As for the contents of that quote: what AoA and Sodak said. The first 'true' civilization in Nubia (with cities and all) arose roughly between 3500 and 2800 BC.


Originally posted by Sodak
When did the west african civs really begin to flourish? I think of the Mali (much later, iirc), Accra, and the like. I really don't know much about them from before 1000ad or so... I've read of archaeological finds in central africa that place iron smelting back way before even the europeans were busy with it. Does anybody here know anything about this? It could very well be a case of advanced local peoples, I'm curious if this ties to any ancient civs in the region. Tho not anywhere near as old as the nile valley peoples, the Shona of Zimbabwe had a glorious time a long time ago.
The first of the great Sahelian civilizations was Ghana, which arose in the 3rd century AD. But it is not entirely clear whether or not something that can be considered a civilization existed in West Africa before that. We do know that the Nok culture flourished in Nigeria between 500 BC and 200 AD but I'm not sure if you can truly regard that a civilization (probably not).

Exsanguination,
I'm no expert on Sumerian history but AFAIK Sumer didn't really develop into a true civilization until around 3500-3000 BC either, but I guess that depends a lot on how exactly you define 'civilization'. Whether Sumer or Cush or Shang or some other civ was first is hard to say but one can say that there were 6 or 7 regions in the world where civilizations came into existance roughly within the same time period (5000 BC - 2500 BC): China, Crete, Egypt/Nubia, Fertile Crescent, Indus Valley, Peru.
 
Originally posted by Exsanguination
when i say 'civilization' i mean: several cities, organized religion, possible dynasties, self-sufficiency - basically the Sumerians. as far as I know, they were the first civilization ever (5000 BC).
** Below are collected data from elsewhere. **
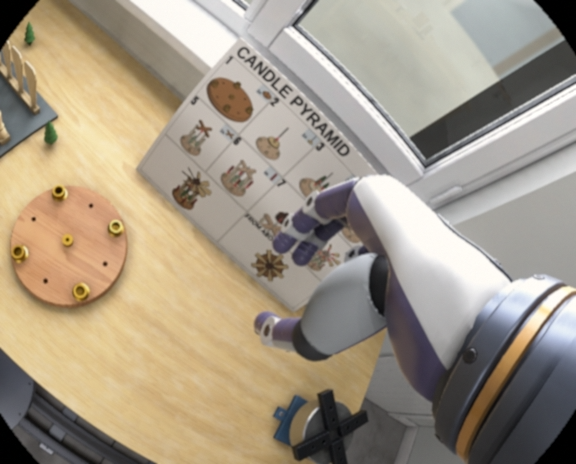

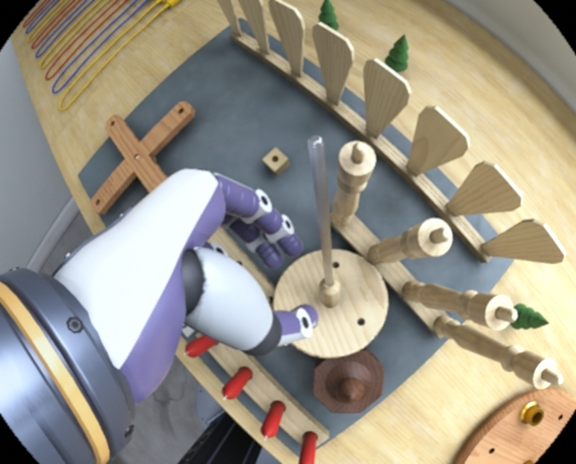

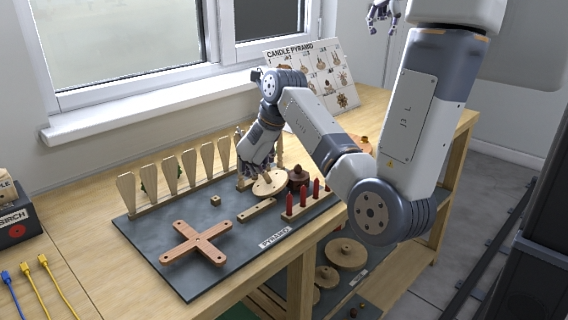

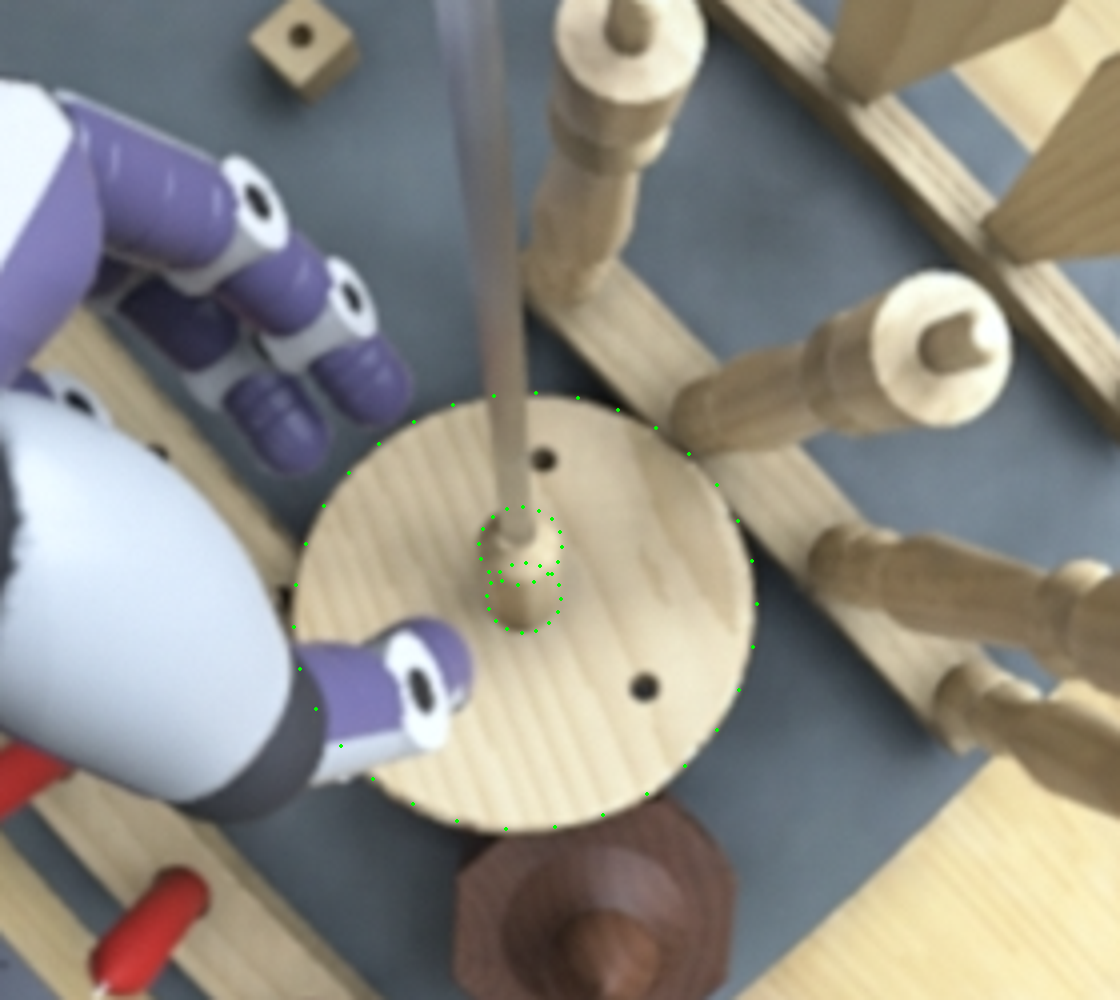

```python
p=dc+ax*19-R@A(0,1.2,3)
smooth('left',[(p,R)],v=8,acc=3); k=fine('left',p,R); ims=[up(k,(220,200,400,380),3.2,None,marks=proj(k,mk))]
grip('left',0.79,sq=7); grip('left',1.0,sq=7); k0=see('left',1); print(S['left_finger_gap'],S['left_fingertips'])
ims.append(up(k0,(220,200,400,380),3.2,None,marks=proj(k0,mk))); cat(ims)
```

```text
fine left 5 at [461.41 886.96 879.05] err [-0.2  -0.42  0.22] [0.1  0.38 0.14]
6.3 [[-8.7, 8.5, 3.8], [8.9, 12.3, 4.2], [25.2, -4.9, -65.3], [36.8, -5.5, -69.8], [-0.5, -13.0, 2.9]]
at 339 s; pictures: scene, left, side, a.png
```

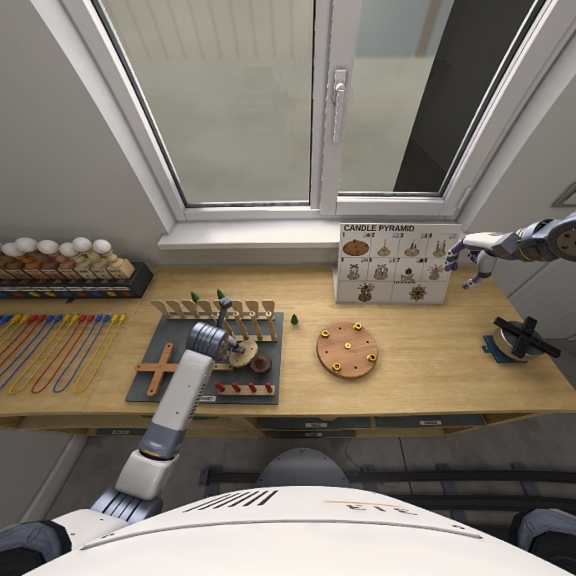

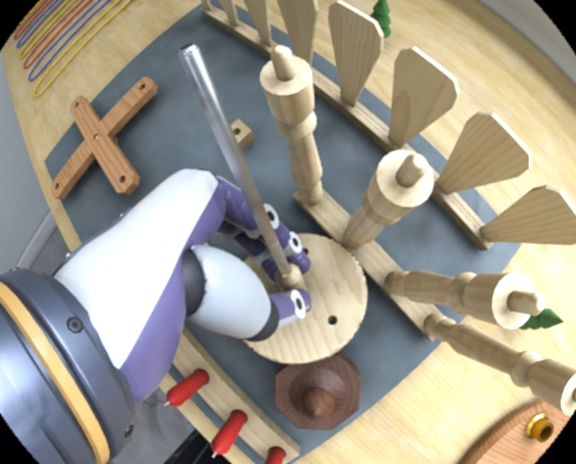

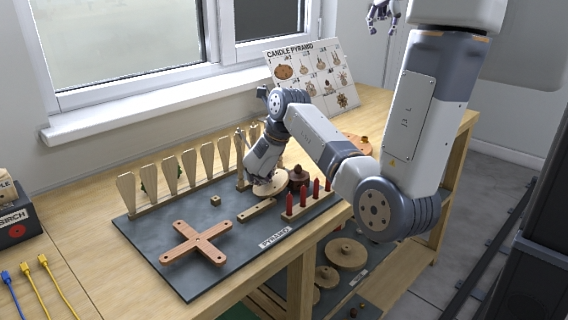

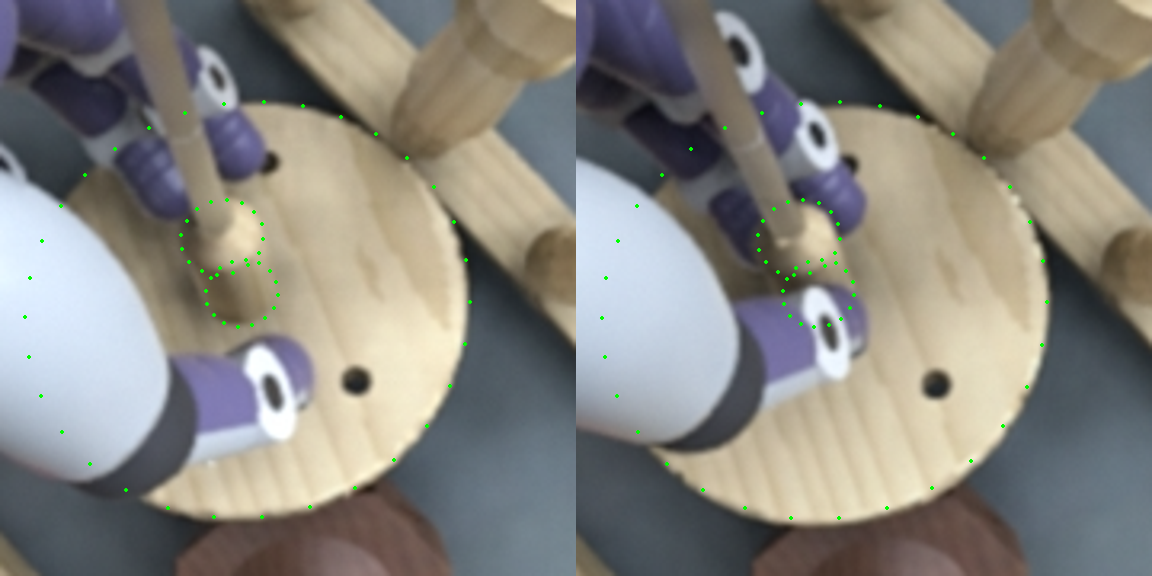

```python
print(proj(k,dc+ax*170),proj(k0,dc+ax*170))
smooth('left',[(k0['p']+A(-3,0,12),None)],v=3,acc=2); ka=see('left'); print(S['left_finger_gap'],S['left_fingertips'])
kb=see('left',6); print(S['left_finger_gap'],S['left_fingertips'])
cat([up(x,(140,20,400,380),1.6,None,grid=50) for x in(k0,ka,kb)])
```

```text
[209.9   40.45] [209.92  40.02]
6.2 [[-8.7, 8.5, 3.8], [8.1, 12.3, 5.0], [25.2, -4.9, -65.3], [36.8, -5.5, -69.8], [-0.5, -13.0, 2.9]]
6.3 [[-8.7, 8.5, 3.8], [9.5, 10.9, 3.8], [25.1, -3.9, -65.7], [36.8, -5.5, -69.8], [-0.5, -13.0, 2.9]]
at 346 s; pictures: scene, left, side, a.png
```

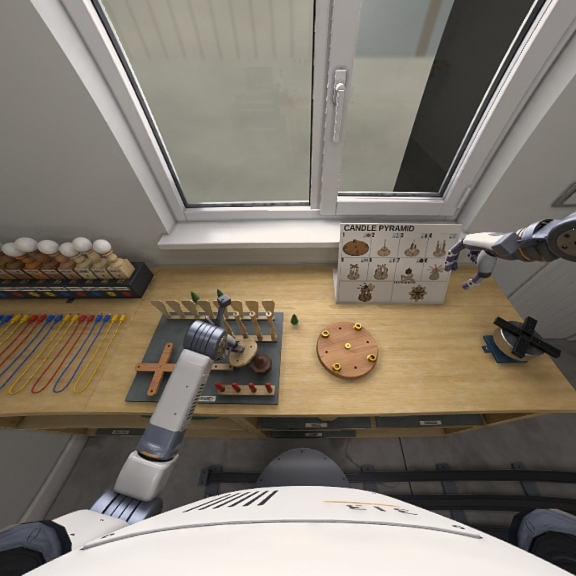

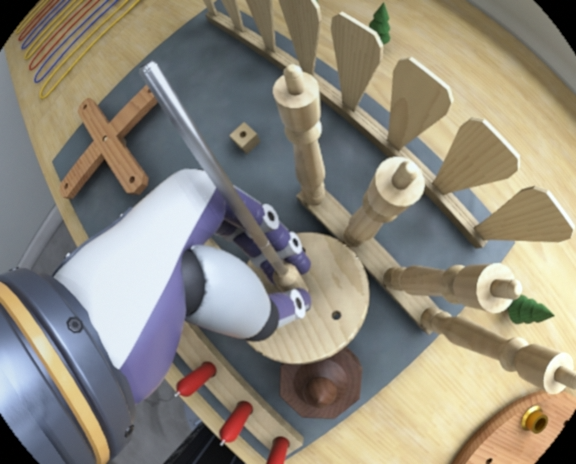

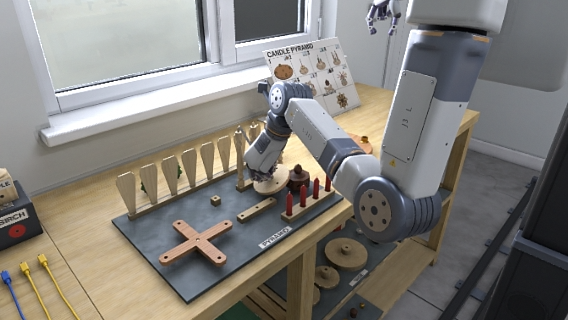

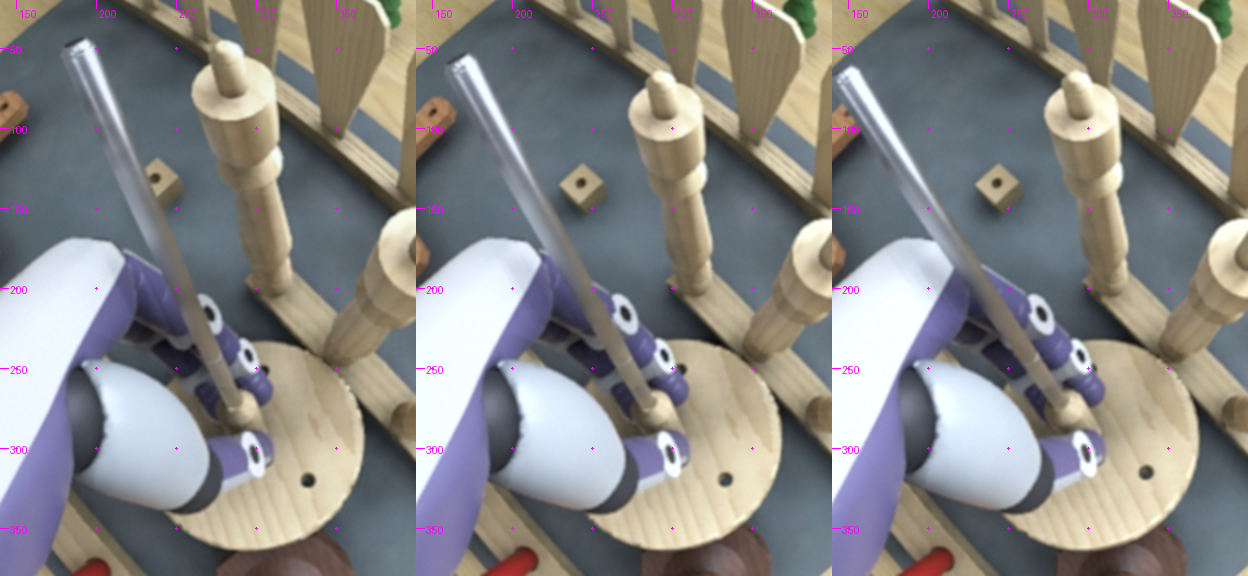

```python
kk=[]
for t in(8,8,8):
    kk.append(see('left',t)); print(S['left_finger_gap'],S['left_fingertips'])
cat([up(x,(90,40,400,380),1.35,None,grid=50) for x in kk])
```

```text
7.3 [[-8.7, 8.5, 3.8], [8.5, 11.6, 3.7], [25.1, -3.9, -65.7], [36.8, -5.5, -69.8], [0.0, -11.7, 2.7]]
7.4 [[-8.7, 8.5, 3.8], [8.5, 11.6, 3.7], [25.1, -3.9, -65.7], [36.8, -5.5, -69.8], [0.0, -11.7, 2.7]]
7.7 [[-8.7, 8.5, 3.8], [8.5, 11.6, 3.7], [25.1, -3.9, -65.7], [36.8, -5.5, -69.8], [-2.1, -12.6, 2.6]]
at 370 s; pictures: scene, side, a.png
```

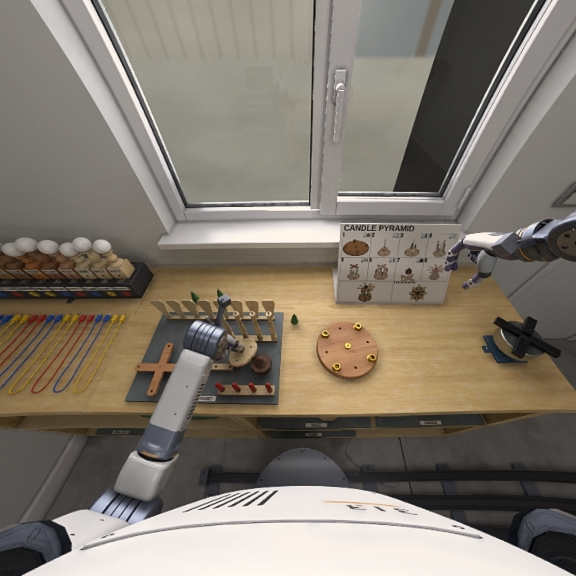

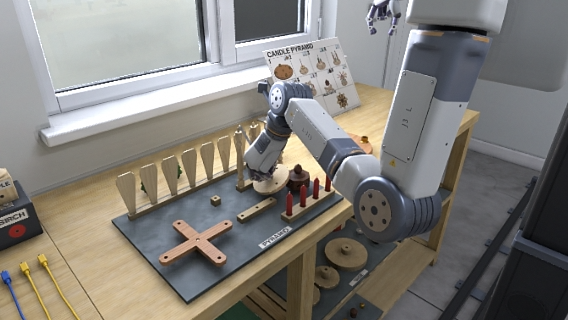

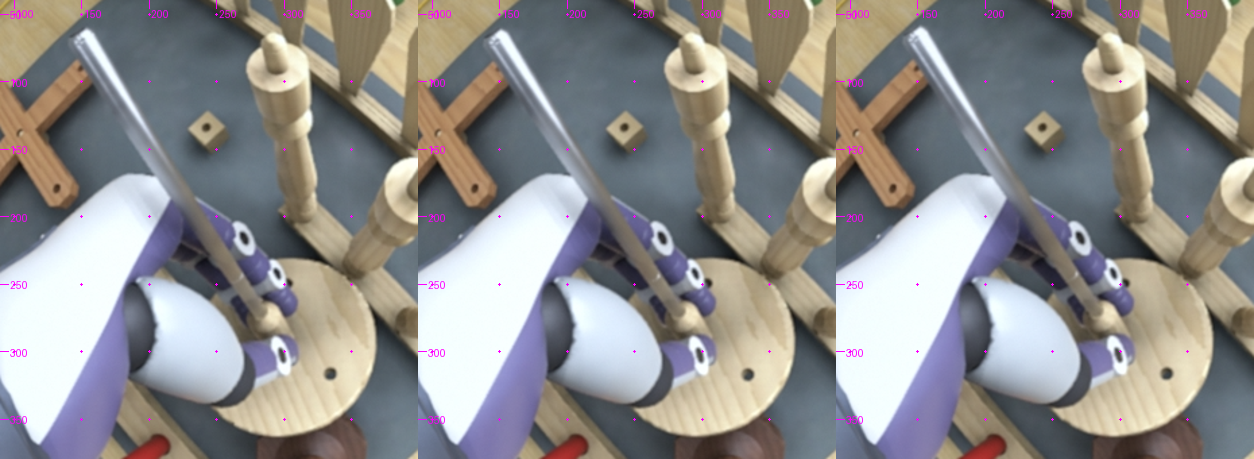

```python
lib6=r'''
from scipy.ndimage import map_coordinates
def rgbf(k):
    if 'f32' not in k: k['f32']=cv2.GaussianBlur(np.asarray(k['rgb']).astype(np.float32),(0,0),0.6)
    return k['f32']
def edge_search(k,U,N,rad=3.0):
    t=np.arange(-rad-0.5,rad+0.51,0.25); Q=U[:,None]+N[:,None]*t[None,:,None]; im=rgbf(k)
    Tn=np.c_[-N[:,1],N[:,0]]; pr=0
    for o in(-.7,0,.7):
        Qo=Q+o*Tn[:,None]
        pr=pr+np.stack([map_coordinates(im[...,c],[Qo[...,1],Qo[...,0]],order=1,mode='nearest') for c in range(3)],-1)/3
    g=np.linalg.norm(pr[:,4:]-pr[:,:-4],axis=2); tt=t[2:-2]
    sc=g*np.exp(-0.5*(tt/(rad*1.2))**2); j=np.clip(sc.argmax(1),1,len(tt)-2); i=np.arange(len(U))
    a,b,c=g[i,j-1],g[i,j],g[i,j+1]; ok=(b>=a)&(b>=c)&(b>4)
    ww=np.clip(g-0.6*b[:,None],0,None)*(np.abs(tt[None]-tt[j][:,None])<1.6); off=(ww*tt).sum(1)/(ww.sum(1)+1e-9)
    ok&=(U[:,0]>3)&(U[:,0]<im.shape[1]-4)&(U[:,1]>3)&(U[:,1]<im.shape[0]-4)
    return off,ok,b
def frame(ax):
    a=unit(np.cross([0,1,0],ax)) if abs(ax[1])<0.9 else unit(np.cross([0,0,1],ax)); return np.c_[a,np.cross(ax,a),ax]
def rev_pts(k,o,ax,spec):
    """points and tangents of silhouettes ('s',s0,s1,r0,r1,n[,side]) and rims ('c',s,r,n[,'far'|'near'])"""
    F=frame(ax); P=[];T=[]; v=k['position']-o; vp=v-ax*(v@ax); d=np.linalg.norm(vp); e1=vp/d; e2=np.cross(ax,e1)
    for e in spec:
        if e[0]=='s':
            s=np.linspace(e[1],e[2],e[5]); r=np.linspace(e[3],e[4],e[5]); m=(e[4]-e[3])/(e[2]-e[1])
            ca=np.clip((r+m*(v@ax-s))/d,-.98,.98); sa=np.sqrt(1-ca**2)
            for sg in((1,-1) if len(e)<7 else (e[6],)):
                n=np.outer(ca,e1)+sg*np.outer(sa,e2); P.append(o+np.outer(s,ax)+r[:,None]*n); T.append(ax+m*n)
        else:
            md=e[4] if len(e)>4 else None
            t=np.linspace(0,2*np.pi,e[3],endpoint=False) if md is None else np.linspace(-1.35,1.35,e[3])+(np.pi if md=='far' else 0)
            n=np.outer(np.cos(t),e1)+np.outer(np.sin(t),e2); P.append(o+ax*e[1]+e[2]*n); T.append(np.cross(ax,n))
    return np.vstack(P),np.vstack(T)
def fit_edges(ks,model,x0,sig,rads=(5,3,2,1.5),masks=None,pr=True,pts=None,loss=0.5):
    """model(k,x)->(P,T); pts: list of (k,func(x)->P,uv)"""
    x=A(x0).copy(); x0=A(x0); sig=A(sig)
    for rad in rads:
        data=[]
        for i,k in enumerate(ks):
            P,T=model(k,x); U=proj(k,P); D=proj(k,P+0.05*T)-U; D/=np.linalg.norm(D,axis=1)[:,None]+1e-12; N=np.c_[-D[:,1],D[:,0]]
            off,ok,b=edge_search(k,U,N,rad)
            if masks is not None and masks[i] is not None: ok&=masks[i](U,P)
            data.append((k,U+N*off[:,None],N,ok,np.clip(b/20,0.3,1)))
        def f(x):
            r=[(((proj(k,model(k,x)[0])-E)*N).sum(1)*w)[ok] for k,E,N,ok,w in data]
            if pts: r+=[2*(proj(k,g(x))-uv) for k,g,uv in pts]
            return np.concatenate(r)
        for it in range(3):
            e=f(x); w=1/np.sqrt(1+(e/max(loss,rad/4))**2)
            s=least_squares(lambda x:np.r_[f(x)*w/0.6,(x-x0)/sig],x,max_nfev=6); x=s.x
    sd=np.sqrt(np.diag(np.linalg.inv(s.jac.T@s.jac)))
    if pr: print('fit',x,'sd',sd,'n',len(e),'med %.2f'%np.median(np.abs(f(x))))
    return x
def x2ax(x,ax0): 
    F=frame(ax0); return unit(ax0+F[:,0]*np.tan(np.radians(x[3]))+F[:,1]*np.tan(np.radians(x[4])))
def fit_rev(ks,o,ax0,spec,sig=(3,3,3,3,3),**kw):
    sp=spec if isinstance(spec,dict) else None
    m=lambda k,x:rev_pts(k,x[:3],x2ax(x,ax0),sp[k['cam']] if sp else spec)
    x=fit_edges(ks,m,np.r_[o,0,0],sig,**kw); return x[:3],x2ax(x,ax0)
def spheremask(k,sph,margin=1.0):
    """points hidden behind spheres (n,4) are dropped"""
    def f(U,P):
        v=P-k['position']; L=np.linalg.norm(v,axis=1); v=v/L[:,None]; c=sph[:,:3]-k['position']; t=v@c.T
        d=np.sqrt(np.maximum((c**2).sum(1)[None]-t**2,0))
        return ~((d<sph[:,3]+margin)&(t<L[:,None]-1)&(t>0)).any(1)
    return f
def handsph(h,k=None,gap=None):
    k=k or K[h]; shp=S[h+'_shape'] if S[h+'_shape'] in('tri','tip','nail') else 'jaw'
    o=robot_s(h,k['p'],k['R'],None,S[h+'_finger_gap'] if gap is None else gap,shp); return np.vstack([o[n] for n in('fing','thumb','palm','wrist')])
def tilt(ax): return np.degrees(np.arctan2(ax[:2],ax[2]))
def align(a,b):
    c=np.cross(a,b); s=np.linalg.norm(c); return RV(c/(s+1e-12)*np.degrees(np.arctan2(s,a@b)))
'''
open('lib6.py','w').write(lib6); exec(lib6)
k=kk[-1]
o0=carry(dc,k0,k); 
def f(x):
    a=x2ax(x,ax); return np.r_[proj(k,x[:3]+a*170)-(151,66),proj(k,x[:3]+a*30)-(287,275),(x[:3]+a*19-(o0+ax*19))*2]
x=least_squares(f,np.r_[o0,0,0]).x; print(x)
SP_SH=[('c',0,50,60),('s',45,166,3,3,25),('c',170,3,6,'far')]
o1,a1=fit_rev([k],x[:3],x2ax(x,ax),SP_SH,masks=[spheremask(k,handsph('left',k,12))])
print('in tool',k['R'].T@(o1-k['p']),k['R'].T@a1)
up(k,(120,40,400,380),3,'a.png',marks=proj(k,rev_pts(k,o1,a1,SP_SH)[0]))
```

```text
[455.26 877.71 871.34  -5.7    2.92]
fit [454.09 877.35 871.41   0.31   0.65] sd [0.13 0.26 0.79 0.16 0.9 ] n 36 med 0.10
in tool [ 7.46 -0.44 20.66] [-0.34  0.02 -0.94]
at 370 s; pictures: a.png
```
A working definition. (Civilization has been defined in many, and often contradictory, ways).

According to your working definition, the Olmecs would be the first MesoAmerican civilization -- as noted by Ribinnah and Sodak above. Beginning around 1150 b.c., the Olmecs reached their heighth c. 600 b.c. t0 400 b.c. After the destruction of La Venta c. 400 b.c., the Olmecs more or less declined and were eclipsed by the growing Mayan civilization to the east; to the west, if I recall correctly, they were eclipsed by the Mixtec civilization.

As for Africa, if one considers Nubia and Ethiopia as "outliers" of the Egyptian civilization (and hence apart of the Mediterranean/Near Eastern "cultural complex," then you'd probably be looking at the Kingdom of Ghana (8th-11th centuries a.d.) as the first distinctively African civilization.

Again, it's largely a matter of how one defines a given civilization.